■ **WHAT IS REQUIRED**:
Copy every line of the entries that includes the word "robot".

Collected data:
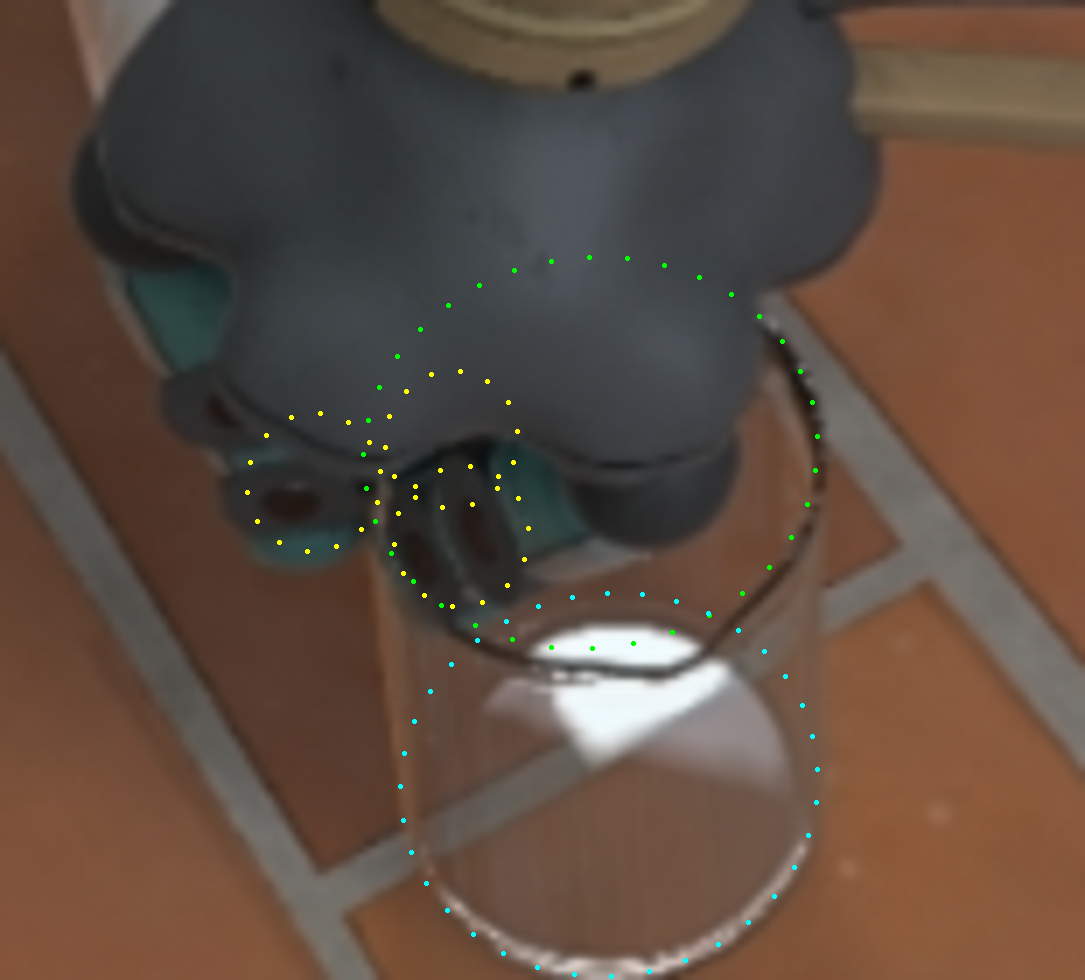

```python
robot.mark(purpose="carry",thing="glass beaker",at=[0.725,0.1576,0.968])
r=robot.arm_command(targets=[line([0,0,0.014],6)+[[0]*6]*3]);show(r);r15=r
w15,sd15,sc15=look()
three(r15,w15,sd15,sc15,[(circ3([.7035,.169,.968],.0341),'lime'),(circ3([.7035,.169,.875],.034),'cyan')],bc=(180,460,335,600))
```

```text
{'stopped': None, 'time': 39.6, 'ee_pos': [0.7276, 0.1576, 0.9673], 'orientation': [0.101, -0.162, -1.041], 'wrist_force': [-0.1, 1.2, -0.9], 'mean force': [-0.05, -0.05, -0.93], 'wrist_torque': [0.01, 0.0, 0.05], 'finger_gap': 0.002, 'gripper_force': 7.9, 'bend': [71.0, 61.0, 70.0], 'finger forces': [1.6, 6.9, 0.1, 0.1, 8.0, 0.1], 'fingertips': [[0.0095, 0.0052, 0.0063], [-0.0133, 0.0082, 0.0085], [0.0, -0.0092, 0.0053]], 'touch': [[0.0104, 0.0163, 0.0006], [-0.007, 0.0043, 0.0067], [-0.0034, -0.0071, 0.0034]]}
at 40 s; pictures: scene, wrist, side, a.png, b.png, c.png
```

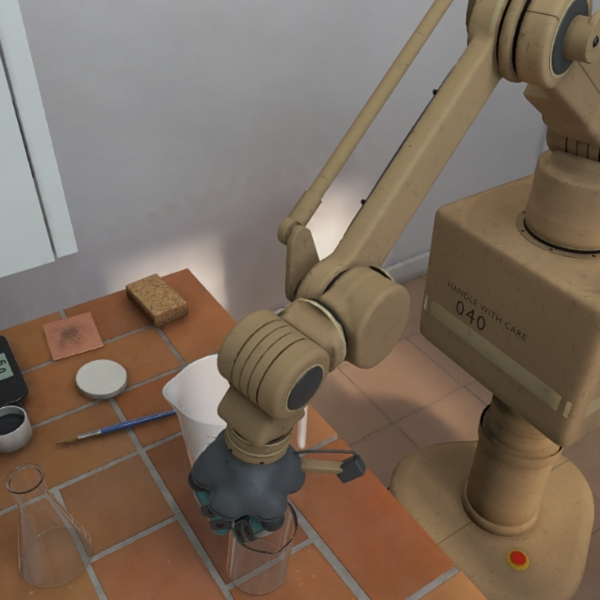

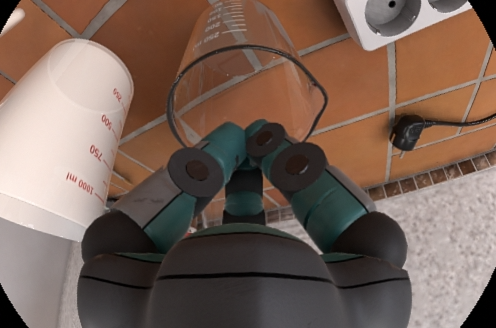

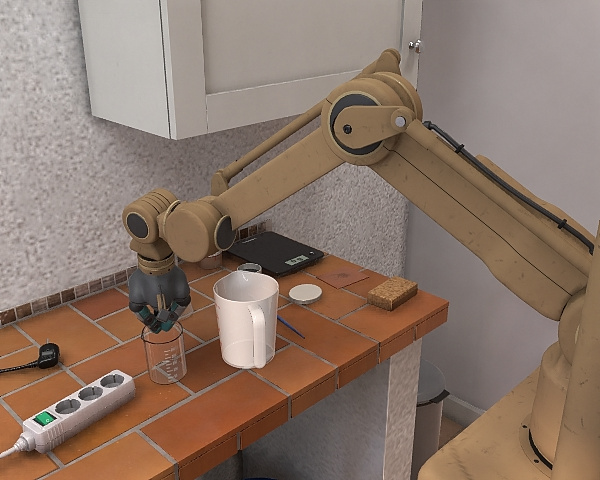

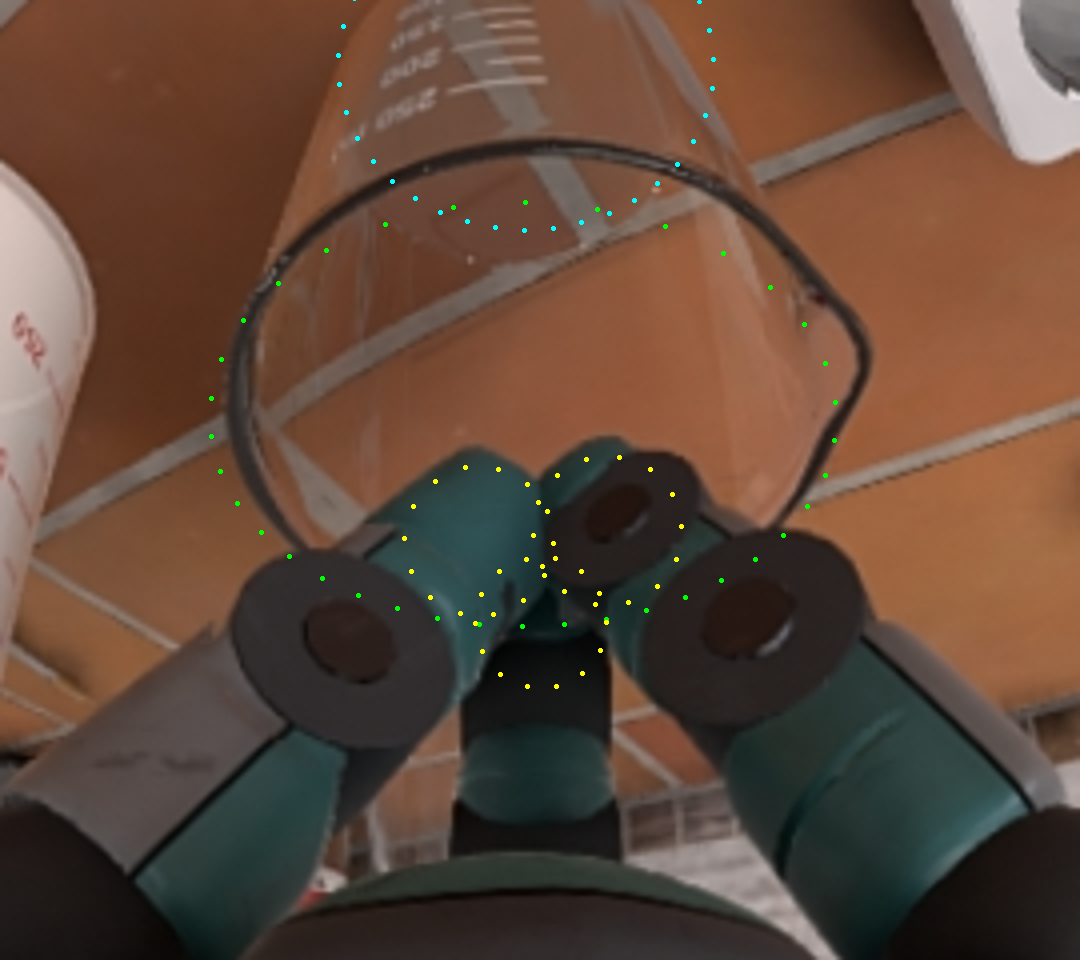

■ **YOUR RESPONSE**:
robot.mark(purpose="carry",thing="glass beaker",at=[0.725,0.1576,0.968])
r=robot.arm_command(targets=[line([0,0,0.014],6)+[[0]*6]*3]);show(r);r15=r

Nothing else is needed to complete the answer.